Manuscript Submission Deadline

Special Issue

The modern networks are anticipated to connect billions of wireless devices due to the popularity of smartphones, wearable devices, and ubiquitous wireless sensors for various applications. In the last decade, the rapid deployment of massive devices and applications has caused a growing demand for wireless radio spectrum. Cognitive Radio (CR) was proposed to utilize the spectrum efficiently in an opportunistic way, which is evolved to be an intelligent radio that can change its transmitter parameters according to the interactions with the environment. CR network equips its users with cognitive capability to sense and gather information from the surrounding environment and with reconfigurability to rapidly adapt the operational parameters according to the sensed information. This can be formulated as a study problem of user: any user perceives its environment and takes actions that maximize its chance of successfully achieving its goals. To explore the study of intelligent agent, Artificial Intelligence (AI) defined as a machine mimics "cognitive" functions that humans associate with other human minds, such as "learning" and "problem solving" is brought to use in CR networks, named AI-enabled Radio and Networks. 

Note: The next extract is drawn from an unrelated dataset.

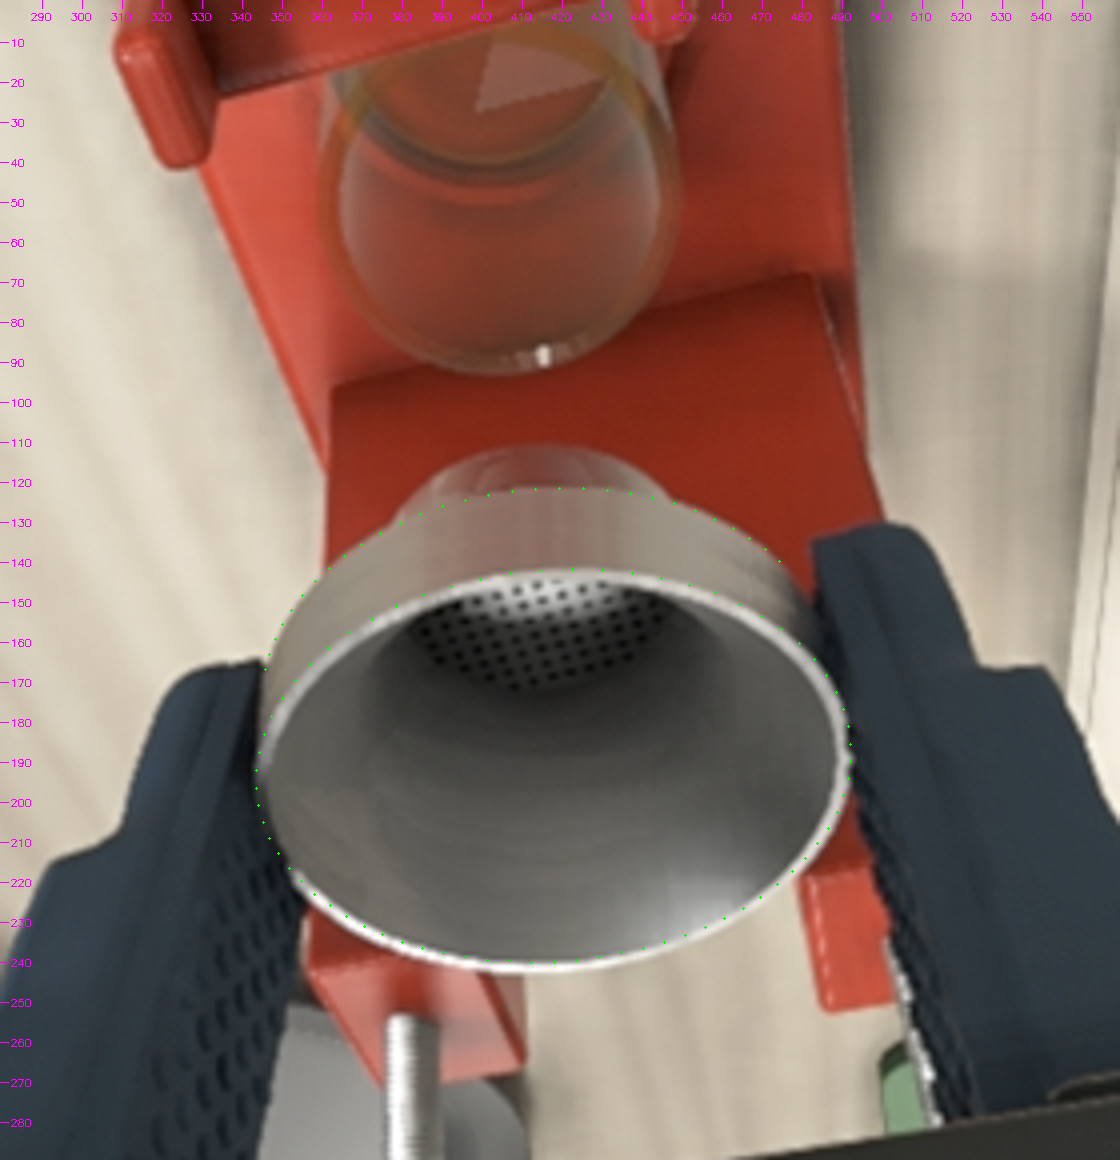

The ultimate design goal of future wireless networks is to meet diverse Quality of Service (QoS) requirements of end users. This calls for the network entities in nature to be cognitive of the network environment and autonomous in decision making. Different network entities in the network layer, control layer, and management and orchestration layer, such as wireless devices, base stations, and SDN controllers need to make local and autonomous decisions, including spectrum access, channel allocation, power control, etc. to achieve different goals of different networks, e.g., throughput maximization, delay and energy minimization. This decision-making problem can be modelled as an MDP, which then be solved by reinforcement learning algorithm that is a branch of AI algorithms. However, the reinforcement learning process, even though proved to converge, takes a lot of time to reach the optimal policy as it needs to explore and gain knowledge of the entire system. As the future wireless networks have been becoming large-scale and complicated, we face a more decentralized and diverse network environment. Hence, the network control problems become very challenging as the dimensionality and computational complexity rapidly increase beyond the manageable range of reinforcement learning, due to the dynamic and uncertain network status, as well as the coexistence and couplings among different wireless users with heterogeneities.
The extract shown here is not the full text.